Is this epsilon-delta proof involving the floor function correct

ceiling-and-floor-functionsepsilon-delta

I'm reading the book "Calculus a Rigorous First Course" by Daniel J Velleman. Currently stuck on exercise 11 from section 2.3 which is the following.

Use the given formula for $\delta$ to prove the limit statement.

\begin{align*}
\lim_{x\rightarrow3}\lfloor x/2 \rfloor=1 \; ,\; \delta=1
\end{align*}

My attempt was the following.

Proof. Suppose $\epsilon>0$. Let $\delta = 1$. Then

\begin{align*}
| \lfloor x/2 \rfloor – 1| < 1 = \delta=\epsilon
\end{align*}

Note, $| \lfloor x/2 \rfloor – 1| < 1$ because $2<x<4$.

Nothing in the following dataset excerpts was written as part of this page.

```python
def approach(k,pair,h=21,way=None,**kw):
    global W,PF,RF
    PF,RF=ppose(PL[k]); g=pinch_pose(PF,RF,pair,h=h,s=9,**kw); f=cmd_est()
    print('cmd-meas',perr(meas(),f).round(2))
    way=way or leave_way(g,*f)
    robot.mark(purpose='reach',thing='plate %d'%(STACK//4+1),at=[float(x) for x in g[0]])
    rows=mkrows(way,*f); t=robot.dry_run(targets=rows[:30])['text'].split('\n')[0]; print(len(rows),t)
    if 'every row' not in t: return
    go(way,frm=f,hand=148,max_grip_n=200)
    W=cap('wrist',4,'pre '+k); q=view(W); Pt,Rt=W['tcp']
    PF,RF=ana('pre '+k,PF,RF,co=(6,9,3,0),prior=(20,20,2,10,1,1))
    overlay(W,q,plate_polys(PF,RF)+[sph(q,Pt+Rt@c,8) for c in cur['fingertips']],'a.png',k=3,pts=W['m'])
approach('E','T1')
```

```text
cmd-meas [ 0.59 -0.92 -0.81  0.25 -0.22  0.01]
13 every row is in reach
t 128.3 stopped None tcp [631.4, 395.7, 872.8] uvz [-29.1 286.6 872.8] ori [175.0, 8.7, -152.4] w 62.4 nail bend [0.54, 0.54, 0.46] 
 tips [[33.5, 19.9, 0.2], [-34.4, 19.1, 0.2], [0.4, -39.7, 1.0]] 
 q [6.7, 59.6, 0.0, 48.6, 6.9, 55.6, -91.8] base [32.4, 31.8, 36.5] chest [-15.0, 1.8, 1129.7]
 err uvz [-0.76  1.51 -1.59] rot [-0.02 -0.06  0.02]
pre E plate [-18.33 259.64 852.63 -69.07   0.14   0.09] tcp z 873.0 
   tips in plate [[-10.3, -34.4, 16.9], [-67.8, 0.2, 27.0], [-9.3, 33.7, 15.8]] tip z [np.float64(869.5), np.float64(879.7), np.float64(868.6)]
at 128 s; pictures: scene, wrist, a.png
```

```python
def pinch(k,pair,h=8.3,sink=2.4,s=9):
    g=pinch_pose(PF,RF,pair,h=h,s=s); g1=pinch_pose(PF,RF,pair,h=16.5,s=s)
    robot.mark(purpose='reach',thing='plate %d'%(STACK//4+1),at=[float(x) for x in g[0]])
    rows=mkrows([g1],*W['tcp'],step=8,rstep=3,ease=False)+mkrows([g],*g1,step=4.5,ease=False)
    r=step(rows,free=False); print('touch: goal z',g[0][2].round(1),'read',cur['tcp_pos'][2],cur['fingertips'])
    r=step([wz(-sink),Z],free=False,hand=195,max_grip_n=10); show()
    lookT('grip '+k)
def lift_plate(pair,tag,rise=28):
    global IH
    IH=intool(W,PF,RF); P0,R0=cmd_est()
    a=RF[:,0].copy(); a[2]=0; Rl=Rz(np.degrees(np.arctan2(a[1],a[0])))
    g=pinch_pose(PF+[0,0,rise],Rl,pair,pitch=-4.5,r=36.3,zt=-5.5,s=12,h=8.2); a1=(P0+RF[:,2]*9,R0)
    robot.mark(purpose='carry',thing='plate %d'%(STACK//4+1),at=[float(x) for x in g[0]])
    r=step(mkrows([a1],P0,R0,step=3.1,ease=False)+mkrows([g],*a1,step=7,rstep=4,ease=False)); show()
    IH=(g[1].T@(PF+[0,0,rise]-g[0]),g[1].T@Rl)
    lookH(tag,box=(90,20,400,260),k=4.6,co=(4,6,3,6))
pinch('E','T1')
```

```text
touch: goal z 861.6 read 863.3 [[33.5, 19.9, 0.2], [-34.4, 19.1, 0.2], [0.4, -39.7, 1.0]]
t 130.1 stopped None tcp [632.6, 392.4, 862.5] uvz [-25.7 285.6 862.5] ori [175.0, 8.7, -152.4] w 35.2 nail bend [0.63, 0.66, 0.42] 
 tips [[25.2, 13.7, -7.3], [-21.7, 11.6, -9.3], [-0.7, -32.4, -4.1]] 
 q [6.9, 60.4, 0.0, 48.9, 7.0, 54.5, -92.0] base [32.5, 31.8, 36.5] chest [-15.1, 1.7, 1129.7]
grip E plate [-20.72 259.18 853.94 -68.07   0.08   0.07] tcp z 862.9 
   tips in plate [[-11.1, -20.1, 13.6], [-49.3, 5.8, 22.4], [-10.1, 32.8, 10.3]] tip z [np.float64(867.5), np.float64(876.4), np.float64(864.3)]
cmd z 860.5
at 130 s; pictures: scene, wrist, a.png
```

I find this proof somewhat incorrect because $\delta \neq \epsilon$. Or am I missing something about the epsilon-delta criterion?

Best Answer

You're right that $\delta \ne \epsilon$, so that doesn't belong in the proof. Also, you have skipped some steps in your writeup of the proof. In particular, you never said that you are assuming that $0 < |x - 3| < \delta$. Here's how I would write it:

Suppose $\epsilon > 0$. Let $\delta = 1$. Suppose $0 < |x - 3| < \delta$. Then $|x - 3| < 1$, so $2 < x < 4$. Therefore $1 < x/2 < 2$, so $\lfloor x/2 \rfloor = 1$ and $|\lfloor x/2 \rfloor - 1| = 0 < \epsilon$.